Step 10 – LOI Submission

Often we’re asked to review an LOI before submission to the client, especially when there is competition for the acquisition. We’ll gladly provide guidance, especially if we know an item is a deal-breaker. Some things that we look for in an LOI are defined timelines for due diligence and closing and a clear purchase price and method of payment, not something that is to be determined in the future. See our article on Critical Elements of a Letter of Intent (LOI).  If you need an acquisition loan, we want to know the amount of your equity injection, as this speaks to the likelihood of loan approval. We’ll also seek a deadline for loan application and submission of the purchase and sale agreement.
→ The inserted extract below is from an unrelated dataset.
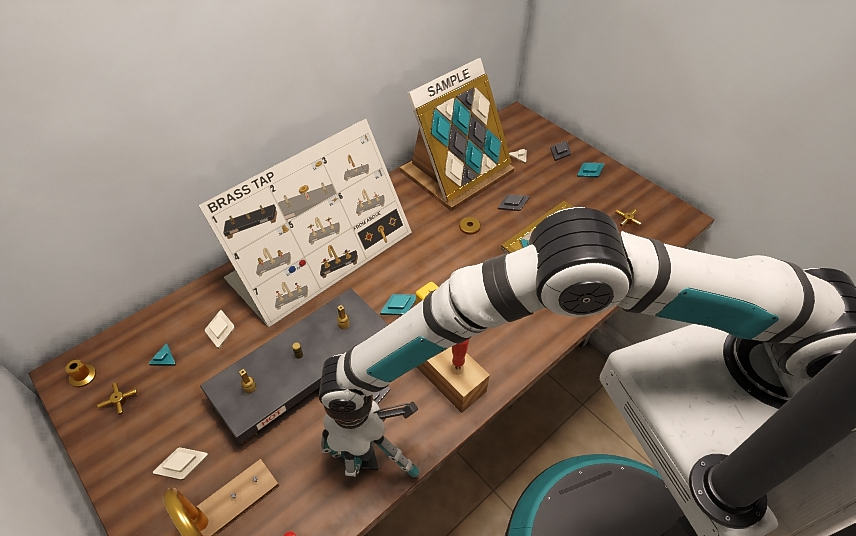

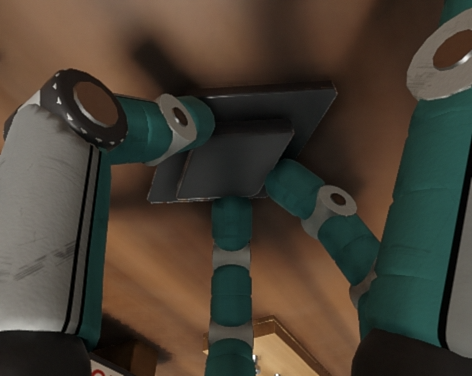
Our goal is to make sure the parties are on the same page on all key elements to avoid problems later.

Step 11 – Due Diligence

Once the LOI is executed, you’ll be granted access to other folders within the data room. We have a proprietary due diligence tracker that we will incorporate your specific questions into. It’s designed to track the date of a request to the specific category, provide comments and where in the data room the item can be found. To speed the sale process, your lender and attorney can be given access to the tracker and the data room.
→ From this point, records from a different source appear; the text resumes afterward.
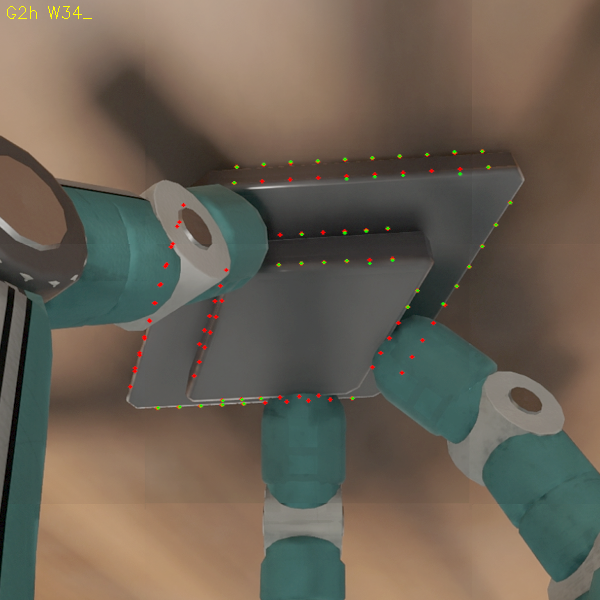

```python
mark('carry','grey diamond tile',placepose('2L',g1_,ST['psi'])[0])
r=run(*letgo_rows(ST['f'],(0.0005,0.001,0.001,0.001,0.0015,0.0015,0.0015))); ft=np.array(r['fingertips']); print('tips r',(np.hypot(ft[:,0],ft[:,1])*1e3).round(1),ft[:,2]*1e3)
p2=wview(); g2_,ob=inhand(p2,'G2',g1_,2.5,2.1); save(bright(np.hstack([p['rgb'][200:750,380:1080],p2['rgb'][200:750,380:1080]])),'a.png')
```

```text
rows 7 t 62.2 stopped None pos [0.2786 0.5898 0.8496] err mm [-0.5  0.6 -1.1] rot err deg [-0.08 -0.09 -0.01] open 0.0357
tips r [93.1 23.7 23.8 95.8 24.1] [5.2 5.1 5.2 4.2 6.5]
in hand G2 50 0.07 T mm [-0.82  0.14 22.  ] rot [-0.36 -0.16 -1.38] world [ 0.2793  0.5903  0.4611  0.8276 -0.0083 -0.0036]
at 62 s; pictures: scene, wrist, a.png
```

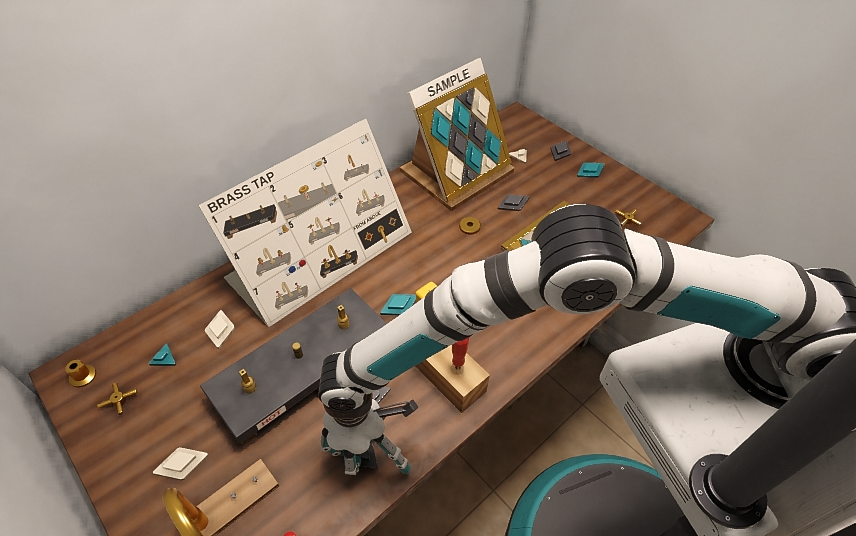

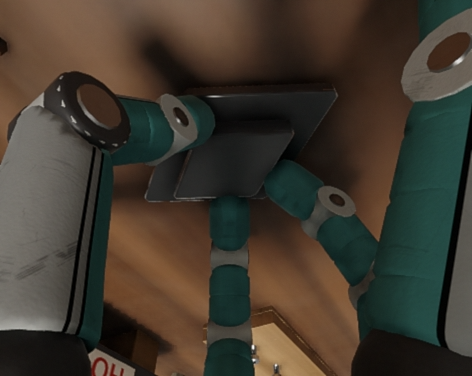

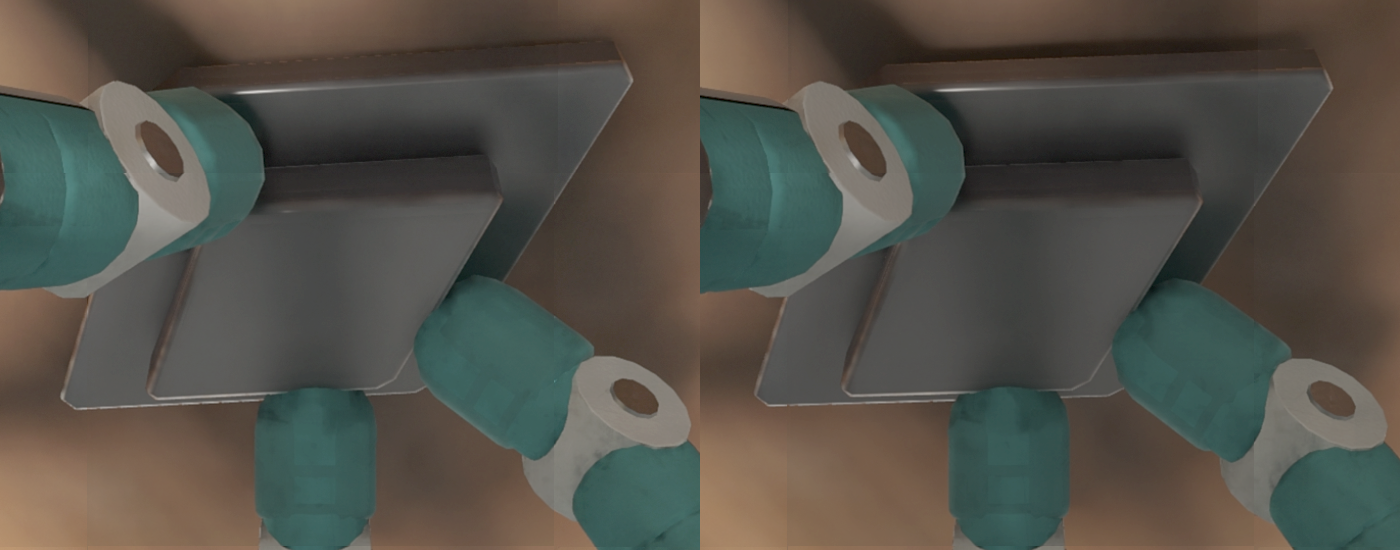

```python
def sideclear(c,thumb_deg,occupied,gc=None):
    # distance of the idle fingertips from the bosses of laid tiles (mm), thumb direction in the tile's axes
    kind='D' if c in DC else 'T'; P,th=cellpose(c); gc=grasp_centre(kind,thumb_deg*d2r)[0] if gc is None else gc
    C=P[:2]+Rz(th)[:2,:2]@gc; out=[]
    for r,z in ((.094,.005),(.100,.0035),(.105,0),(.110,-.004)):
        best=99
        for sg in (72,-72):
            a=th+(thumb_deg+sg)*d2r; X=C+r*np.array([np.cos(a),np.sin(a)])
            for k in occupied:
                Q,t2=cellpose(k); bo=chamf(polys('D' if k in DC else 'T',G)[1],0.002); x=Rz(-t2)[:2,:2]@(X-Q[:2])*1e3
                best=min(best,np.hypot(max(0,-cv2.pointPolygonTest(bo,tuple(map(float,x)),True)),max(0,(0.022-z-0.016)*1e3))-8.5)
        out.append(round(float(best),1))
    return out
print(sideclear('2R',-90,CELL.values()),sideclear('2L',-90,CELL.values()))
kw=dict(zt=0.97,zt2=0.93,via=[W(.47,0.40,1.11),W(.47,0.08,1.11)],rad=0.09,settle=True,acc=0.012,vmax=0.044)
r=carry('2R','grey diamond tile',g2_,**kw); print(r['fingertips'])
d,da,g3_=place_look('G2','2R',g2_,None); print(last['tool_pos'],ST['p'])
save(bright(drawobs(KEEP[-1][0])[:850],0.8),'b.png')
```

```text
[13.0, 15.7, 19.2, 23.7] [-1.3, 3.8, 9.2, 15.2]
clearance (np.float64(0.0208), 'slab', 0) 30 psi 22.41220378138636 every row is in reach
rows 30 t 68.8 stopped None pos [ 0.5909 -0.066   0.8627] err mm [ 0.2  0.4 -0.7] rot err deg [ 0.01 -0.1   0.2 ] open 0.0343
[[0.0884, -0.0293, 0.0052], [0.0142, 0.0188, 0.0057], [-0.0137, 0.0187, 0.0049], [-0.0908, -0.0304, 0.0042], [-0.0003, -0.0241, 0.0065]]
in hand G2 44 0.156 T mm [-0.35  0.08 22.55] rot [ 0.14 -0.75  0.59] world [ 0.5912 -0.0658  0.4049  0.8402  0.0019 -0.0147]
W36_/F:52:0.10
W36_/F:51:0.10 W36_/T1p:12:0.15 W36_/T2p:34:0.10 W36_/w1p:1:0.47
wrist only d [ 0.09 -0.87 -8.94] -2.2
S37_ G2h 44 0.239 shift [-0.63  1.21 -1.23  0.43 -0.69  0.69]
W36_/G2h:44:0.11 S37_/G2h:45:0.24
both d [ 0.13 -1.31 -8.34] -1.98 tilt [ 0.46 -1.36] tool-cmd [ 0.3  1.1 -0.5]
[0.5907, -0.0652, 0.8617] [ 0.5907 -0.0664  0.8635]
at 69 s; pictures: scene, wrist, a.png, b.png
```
Toward the end of due diligence, you’ll be required to submit your purchase and sale agreement. AMB will take a first pass at this document to ensure that it aligns with the LOI. From there, each side’s attorney will take over.

Step 12 – Closing

There will be a roller coaster of emotions on the part of both the Seller and you, the Buyer, during this process. We’ll help you manage it by getting the data needed to become comfortable with the purchase. If you buy a manufacturing business through us, you’ve got a friend in the industry. We’ll remain in touch and cheer on your success. Our relationship with various buyers over time has included building a new website for them, helping them find add-on acquisitions, getting them interviews with major trade publications and sometimes selling the same business years later as you the buyer, become the seller and enter retirement.

The Baker’s Dozen

Here’s a bonus #13 on our process – We’re not fans of a controlled process. Controlled “Auction” processes push people with artificial deadlines. People submit LOIs when they’re not even sure they want to proceed…and the majority of times, they don’t because they didn’t know enough about the target company to make an intelligent acquisition decision. We’d rather facilitate a deep understanding and establishment of a quality, long-term relationship. This is why we close between 97-98% of the manufacturing companies we list.

We hope this helps you understand our sale process. It’s different than many M&A firms, but it’s designed to protect clients, not waste everyone’s time and get both sides to the finish line with their relationship intact so that they can work together through transition.